By Gavin Gibbon
Country's financial crisis has now become a humanitarian crisis that the world can't ignore, says Scott Livermore
A leading economist has emphasised how important it is that the international community comes to the aid of Lebanon following the devastating blasts that rocked the port area of Beirut on Tuesday night.
Scott Livermore, ICAEW economic advisor and chief economist at Oxford Economics, told Arabian Business on Wednesday: “Lebanon can not recover on its own.”
The double explosion appeared to have been caused by a fire igniting 2,750 tonnes of ammonium nitrate left unsecured in a warehouse.
It has left 300,000 people homeless and caused damage across half of the city estimated to cost between $3 billion and $5bn, according to the stricken city’s governor Marwan Aboud.
The government has announced that the port in Tripoli, which is currently operating at 40 percent of its capacity, will serve as Lebanon’s main shipping centre.
However, Livermore cautioned: “In the near-term, Lebanon will likely face even greater shortages (food etc, as about 70-80 percent is imported), with prices soaring. the need to secure wheat/grain supplies is particularly acute.
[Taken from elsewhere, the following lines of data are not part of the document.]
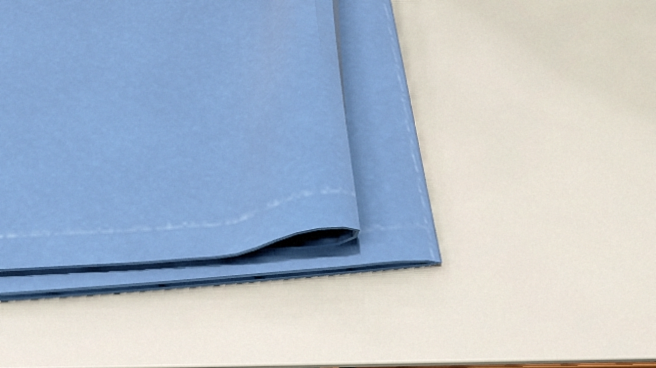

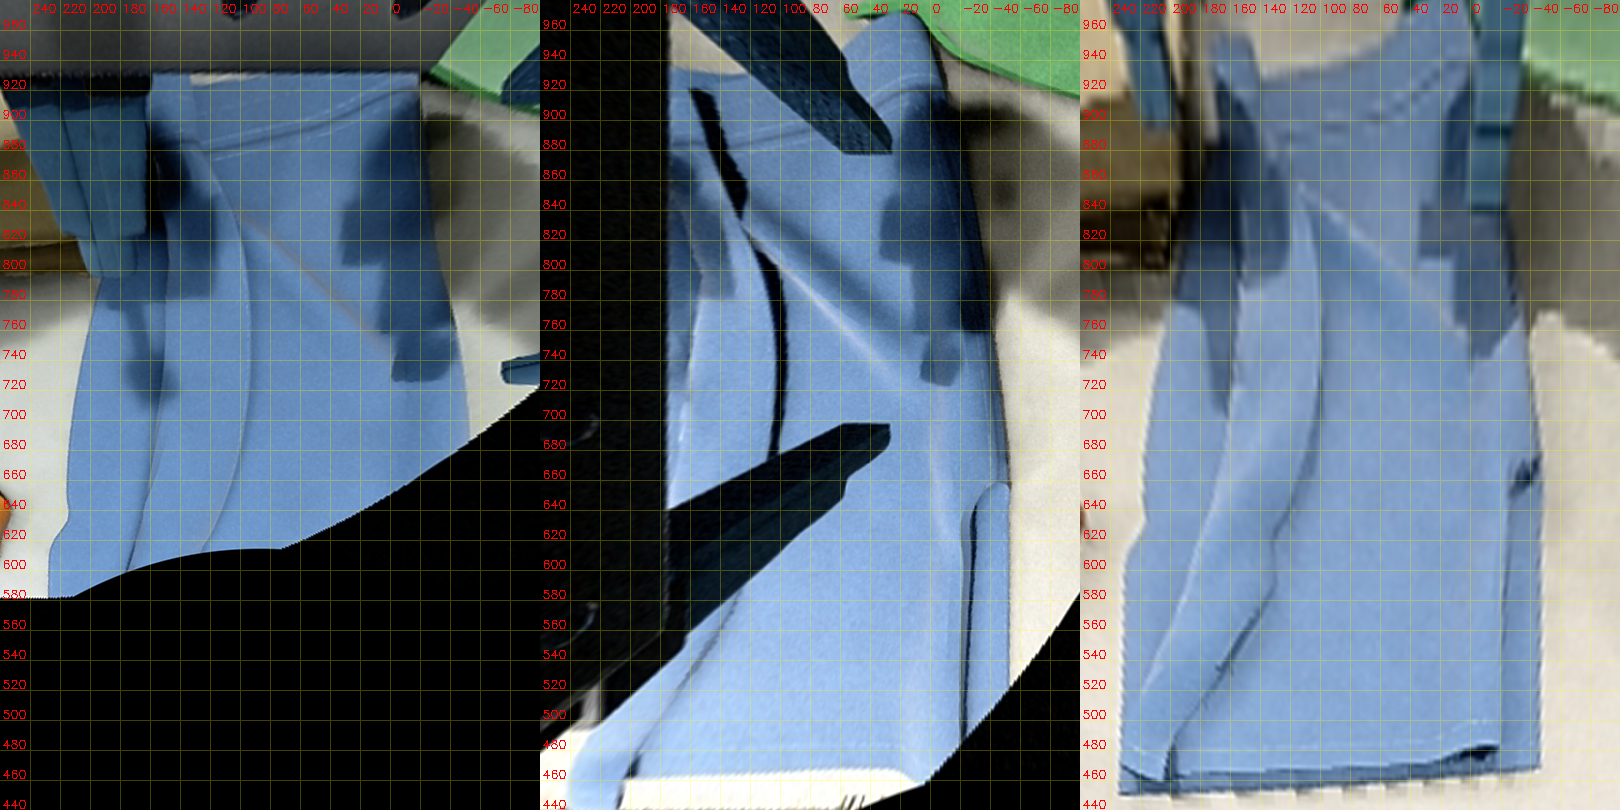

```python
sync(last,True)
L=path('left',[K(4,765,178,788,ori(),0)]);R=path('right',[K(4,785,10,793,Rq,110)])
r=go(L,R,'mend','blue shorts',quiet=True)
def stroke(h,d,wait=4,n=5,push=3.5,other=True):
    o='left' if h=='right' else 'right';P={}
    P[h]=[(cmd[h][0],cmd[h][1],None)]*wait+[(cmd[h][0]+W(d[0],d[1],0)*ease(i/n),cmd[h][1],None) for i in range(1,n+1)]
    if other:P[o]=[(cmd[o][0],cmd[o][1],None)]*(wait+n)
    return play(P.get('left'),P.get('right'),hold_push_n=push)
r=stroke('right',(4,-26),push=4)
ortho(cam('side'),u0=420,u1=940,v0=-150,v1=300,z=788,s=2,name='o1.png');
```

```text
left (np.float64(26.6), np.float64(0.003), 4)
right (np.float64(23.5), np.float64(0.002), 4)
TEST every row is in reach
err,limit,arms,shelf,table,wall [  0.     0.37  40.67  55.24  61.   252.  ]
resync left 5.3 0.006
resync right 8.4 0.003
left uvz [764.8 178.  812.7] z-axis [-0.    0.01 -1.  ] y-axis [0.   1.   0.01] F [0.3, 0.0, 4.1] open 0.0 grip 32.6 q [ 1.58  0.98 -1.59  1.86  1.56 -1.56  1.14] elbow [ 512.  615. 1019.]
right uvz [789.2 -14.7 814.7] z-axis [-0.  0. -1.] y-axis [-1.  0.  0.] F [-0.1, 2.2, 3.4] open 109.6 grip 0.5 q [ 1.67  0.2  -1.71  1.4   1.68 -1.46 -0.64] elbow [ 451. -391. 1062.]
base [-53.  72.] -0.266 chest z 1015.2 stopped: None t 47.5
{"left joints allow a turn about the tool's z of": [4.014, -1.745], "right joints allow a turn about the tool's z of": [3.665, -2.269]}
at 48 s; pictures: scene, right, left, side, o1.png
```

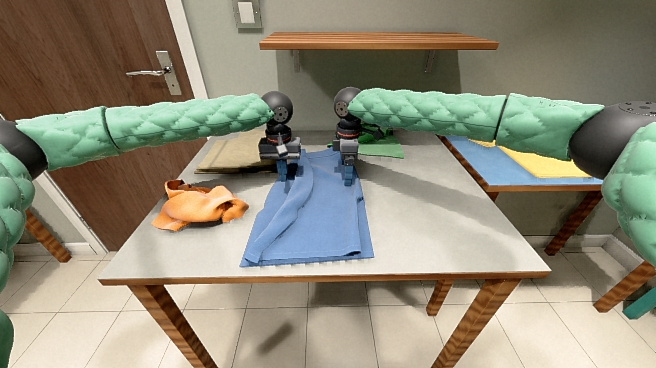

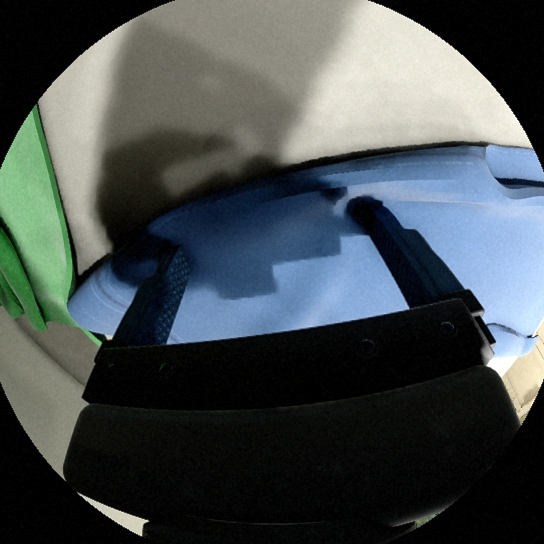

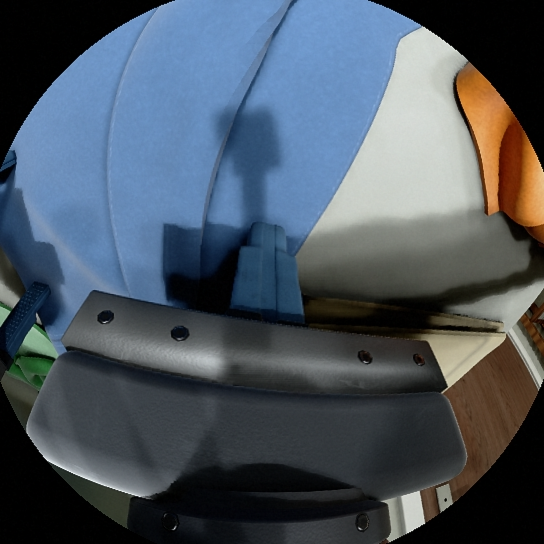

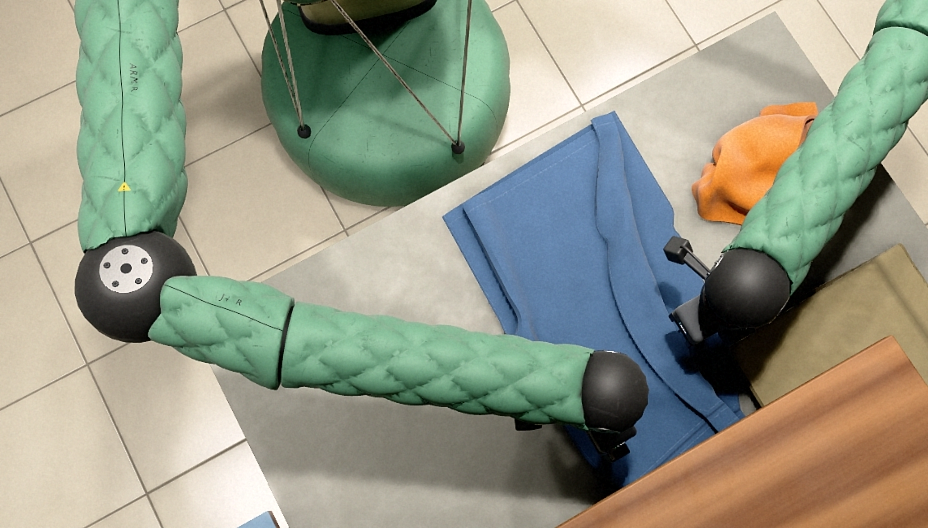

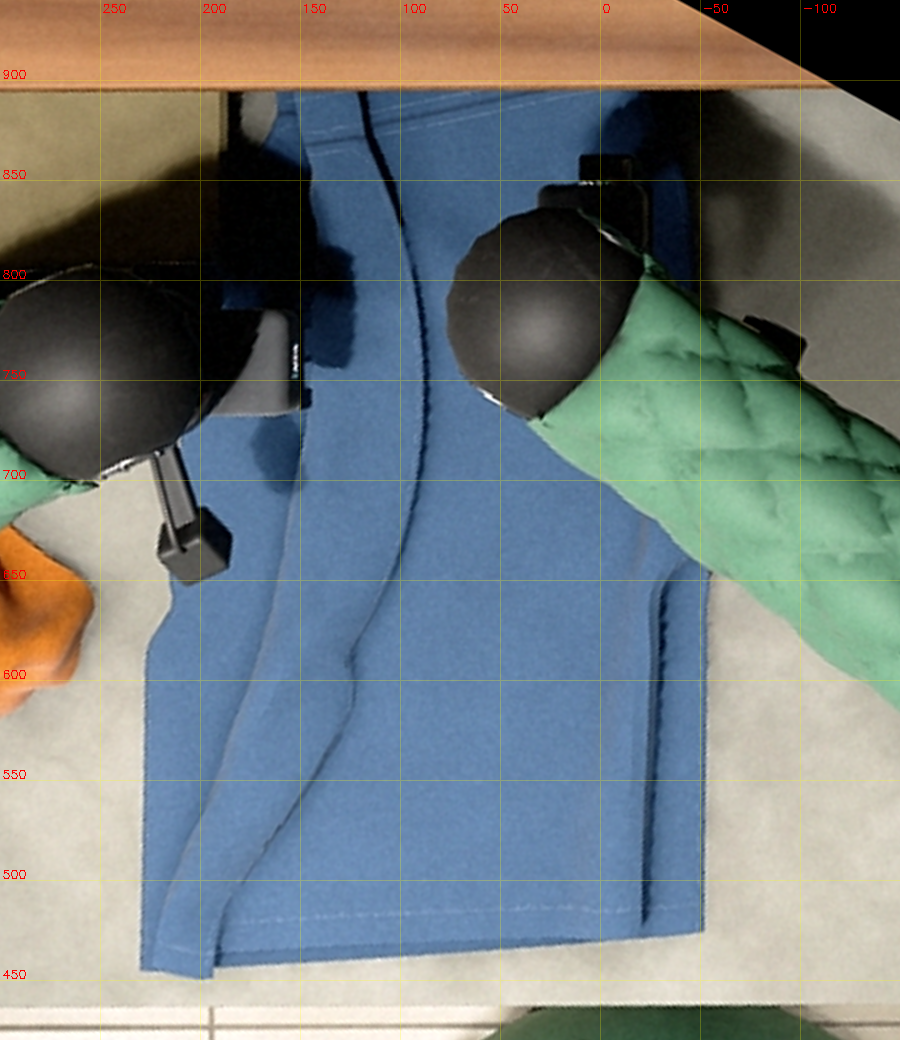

And inflation already stood at 90 percent as the currency continues to lose value in the black market.”
Lebanon has enough wheat stockpile to last for a month-and-a-half and isn’t expected to face a crisis, Al Akhbar reported.
However, the challenges to rebuild the Lebanese capital, which has been at the centre of several conflicts in recent years, are far greater than potential food shortage.
Livermore said: “The damage to the buildings, shops, offices, retail and residential parts of the city are material. Clearing debris, finding enough material for rebuilding will be a challenge given lack of port. But cost likely to run in billions. However, this is against the backdrop of a defaulted state with a double-digit government budget deficit and an insolvent central bank and banking sector.”
Even before the disaster at Beirut Port, experts were forecasting a deep economic slump this year, with the economy shrinking by around 15 percent, in the midst of the dire economic woes of the country, compounded by the Covid-19 crisis.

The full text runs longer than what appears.